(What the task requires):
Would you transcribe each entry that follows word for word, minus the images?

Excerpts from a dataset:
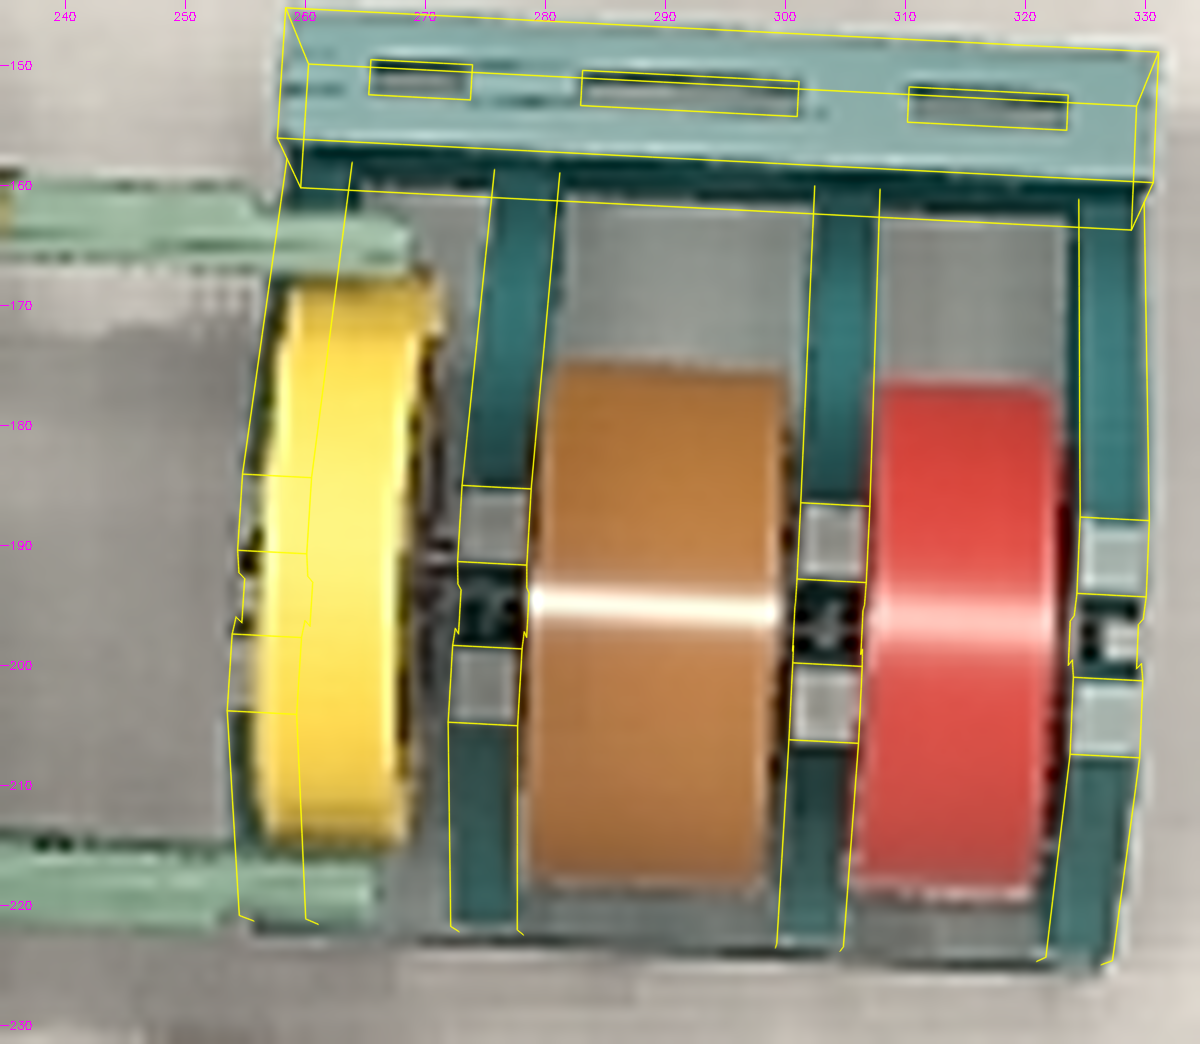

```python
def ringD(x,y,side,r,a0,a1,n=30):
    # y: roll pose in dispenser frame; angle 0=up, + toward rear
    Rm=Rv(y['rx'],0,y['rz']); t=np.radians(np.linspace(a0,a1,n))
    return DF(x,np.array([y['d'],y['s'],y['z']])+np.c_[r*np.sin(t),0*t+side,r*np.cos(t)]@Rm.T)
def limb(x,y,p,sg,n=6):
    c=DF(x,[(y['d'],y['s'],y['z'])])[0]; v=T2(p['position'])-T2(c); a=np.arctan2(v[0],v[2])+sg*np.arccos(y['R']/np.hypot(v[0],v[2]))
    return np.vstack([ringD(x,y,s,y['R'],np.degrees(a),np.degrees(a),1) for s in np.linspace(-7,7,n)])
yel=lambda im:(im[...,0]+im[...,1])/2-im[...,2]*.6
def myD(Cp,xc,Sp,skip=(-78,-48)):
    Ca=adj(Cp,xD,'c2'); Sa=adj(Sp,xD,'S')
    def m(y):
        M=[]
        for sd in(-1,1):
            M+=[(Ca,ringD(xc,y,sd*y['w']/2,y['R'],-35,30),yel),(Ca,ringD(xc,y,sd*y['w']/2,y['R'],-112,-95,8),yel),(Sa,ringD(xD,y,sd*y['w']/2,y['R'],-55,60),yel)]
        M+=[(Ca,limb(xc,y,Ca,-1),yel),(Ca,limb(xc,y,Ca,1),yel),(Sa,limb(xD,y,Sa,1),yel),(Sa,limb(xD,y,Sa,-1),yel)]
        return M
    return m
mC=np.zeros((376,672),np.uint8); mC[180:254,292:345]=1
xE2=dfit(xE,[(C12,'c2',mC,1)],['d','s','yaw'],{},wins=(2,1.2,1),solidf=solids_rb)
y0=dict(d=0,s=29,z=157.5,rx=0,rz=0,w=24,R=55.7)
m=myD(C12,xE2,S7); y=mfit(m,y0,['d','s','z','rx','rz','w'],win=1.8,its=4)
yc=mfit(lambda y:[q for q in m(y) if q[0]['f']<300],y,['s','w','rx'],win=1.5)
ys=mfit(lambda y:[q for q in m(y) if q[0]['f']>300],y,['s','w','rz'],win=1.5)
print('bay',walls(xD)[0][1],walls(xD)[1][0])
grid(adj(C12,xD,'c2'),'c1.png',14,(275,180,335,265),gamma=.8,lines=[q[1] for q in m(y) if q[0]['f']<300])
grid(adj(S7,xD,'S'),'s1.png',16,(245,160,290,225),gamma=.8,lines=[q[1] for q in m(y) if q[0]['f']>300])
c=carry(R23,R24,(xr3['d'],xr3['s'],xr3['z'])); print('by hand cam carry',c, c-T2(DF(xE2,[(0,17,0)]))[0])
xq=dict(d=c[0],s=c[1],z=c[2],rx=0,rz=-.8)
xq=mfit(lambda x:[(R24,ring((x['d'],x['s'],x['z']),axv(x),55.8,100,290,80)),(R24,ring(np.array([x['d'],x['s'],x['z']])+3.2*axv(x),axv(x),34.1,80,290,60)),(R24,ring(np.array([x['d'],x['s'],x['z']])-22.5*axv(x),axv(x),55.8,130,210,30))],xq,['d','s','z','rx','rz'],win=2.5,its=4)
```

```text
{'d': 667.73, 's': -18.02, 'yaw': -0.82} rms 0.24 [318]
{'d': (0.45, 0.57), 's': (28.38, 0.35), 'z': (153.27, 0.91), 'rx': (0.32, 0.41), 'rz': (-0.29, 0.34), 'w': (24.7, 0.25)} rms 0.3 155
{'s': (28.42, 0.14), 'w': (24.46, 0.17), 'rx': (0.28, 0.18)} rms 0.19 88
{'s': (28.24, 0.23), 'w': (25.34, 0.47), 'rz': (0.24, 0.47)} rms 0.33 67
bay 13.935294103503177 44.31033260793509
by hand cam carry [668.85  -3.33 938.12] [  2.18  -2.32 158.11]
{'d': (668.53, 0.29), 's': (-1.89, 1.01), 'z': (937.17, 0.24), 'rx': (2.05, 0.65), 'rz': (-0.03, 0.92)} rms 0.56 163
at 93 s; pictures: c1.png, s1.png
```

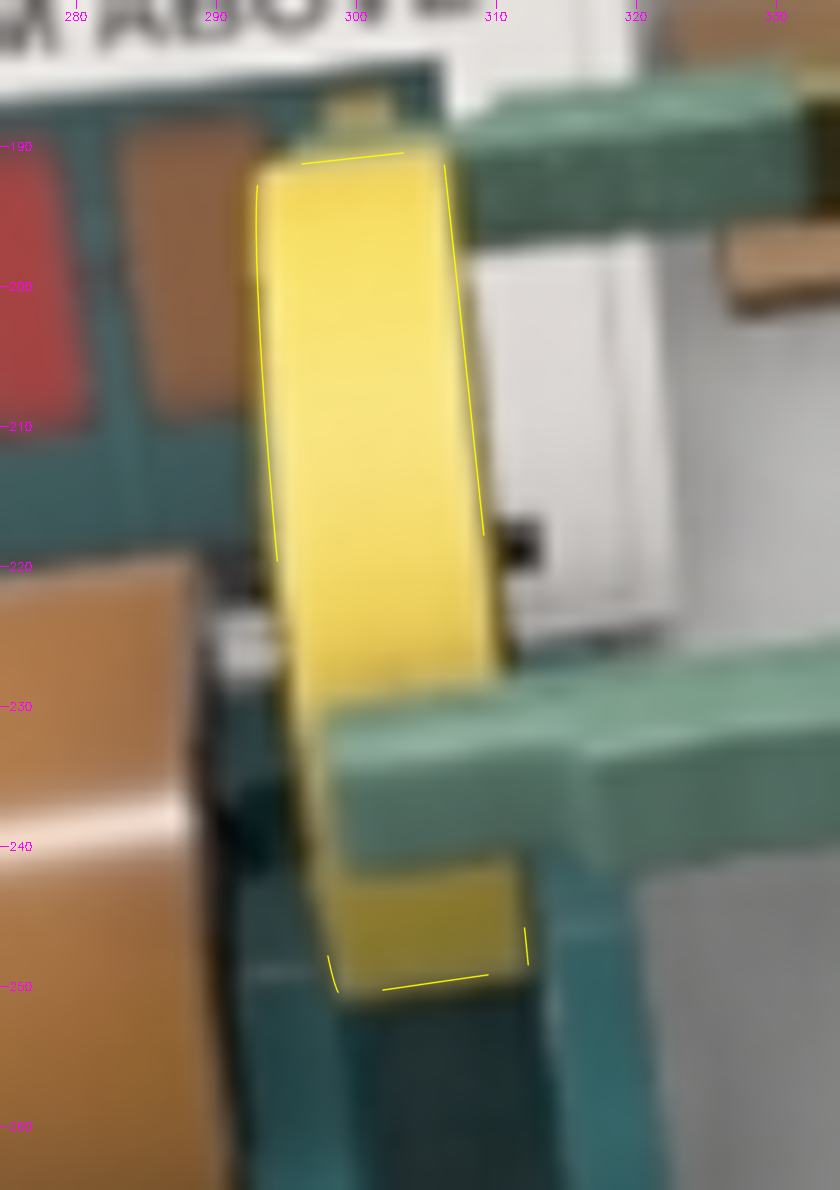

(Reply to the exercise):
```python
def ringD(x,y,side,r,a0,a1,n=30):
    # y: roll pose in dispenser frame; angle 0=up, + toward rear
    Rm=Rv(y['rx'],0,y['rz']); t=np.radians(np.linspace(a0,a1,n))
    return DF(x,np.array([y['d'],y['s'],y['z']])+np.c_[r*np.sin(t),0*t+side,r*np.cos(t)]@Rm.T)
def limb(x,y,p,sg,n=6):
    c=DF(x,[(y['d'],y['s'],y['z'])])[0]; v=T2(p['position'])-T2(c); a=np.arctan2(v[0],v[2])+sg*np.arccos(y['R']/np.hypot(v[0],v[2]))
    return np.vstack([ringD(x,y,s,y['R'],np.degrees(a),np.degrees(a),1) for s in np.linspace(-7,7,n)])
yel=lambda im:(im[...,0]+im[...,1])/2-im[...,2]*.6
def myD(Cp,xc,Sp,skip=(-78,-48)):
    Ca=adj(Cp,xD,'c2'); Sa=adj(Sp,xD,'S')
    def m(y):
        M=[]
        for sd in(-1,1):
            M+=[(Ca,ringD(xc,y,sd*y['w']/2,y['R'],-35,30),yel),(Ca,ringD(xc,y,sd*y['w']/2,y['R'],-112,-95,8),yel),(Sa,ringD(xD,y,sd*y['w']/2,y['R'],-55,60),yel)]
        M+=[(Ca,limb(xc,y,Ca,-1),yel),(Ca,limb(xc,y,Ca,1),yel),(Sa,limb(xD,y,Sa,1),yel),(Sa,limb(xD,y,Sa,-1),yel)]
        return M
    return m
mC=np.zeros((376,672),np.uint8); mC[180:254,292:345]=1
xE2=dfit(xE,[(C12,'c2',mC,1)],['d','s','yaw'],{},wins=(2,1.2,1),solidf=solids_rb)
y0=dict(d=0,s=29,z=157.5,rx=0,rz=0,w=24,R=55.7)
m=myD(C12,xE2,S7); y=mfit(m,y0,['d','s','z','rx','rz','w'],win=1.8,its=4)
yc=mfit(lambda y:[q for q in m(y) if q[0]['f']<300],y,['s','w','rx'],win=1.5)
ys=mfit(lambda y:[q for q in m(y) if q[0]['f']>300],y,['s','w','rz'],win=1.5)
print('bay',walls(xD)[0][1],walls(xD)[1][0])
grid(adj(C12,xD,'c2'),'c1.png',14,(275,180,335,265),gamma=.8,lines=[q[1] for q in m(y) if q[0]['f']<300])
grid(adj(S7,xD,'S'),'s1.png',16,(245,160,290,225),gamma=.8,lines=[q[1] for q in m(y) if q[0]['f']>300])
c=carry(R23,R24,(xr3['d'],xr3['s'],xr3['z'])); print('by hand cam carry',c, c-T2(DF(xE2,[(0,17,0)]))[0])
xq=dict(d=c[0],s=c[1],z=c[2],rx=0,rz=-.8)
xq=mfit(lambda x:[(R24,ring((x['d'],x['s'],x['z']),axv(x),55.8,100,290,80)),(R24,ring(np.array([x['d'],x['s'],x['z']])+3.2*axv(x),axv(x),34.1,80,290,60)),(R24,ring(np.array([x['d'],x['s'],x['z']])-22.5*axv(x),axv(x),55.8,130,210,30))],xq,['d','s','z','rx','rz'],win=2.5,its=4)
```

```text
{'d': 667.73, 's': -18.02, 'yaw': -0.82} rms 0.24 [318]
{'d': (0.45, 0.57), 's': (28.38, 0.35), 'z': (153.27, 0.91), 'rx': (0.32, 0.41), 'rz': (-0.29, 0.34), 'w': (24.7, 0.25)} rms 0.3 155
{'s': (28.42, 0.14), 'w': (24.46, 0.17), 'rx': (0.28, 0.18)} rms 0.19 88
{'s': (28.24, 0.23), 'w': (25.34, 0.47), 'rz': (0.24, 0.47)} rms 0.33 67
bay 13.935294103503177 44.31033260793509
by hand cam carry [668.85  -3.33 938.12] [  2.18  -2.32 158.11]
{'d': (668.53, 0.29), 's': (-1.89, 1.01), 'z': (937.17, 0.24), 'rx': (2.05, 0.65), 'rz': (-0.03, 0.92)} rms 0.56 163
at 93 s; pictures: c1.png, s1.png
```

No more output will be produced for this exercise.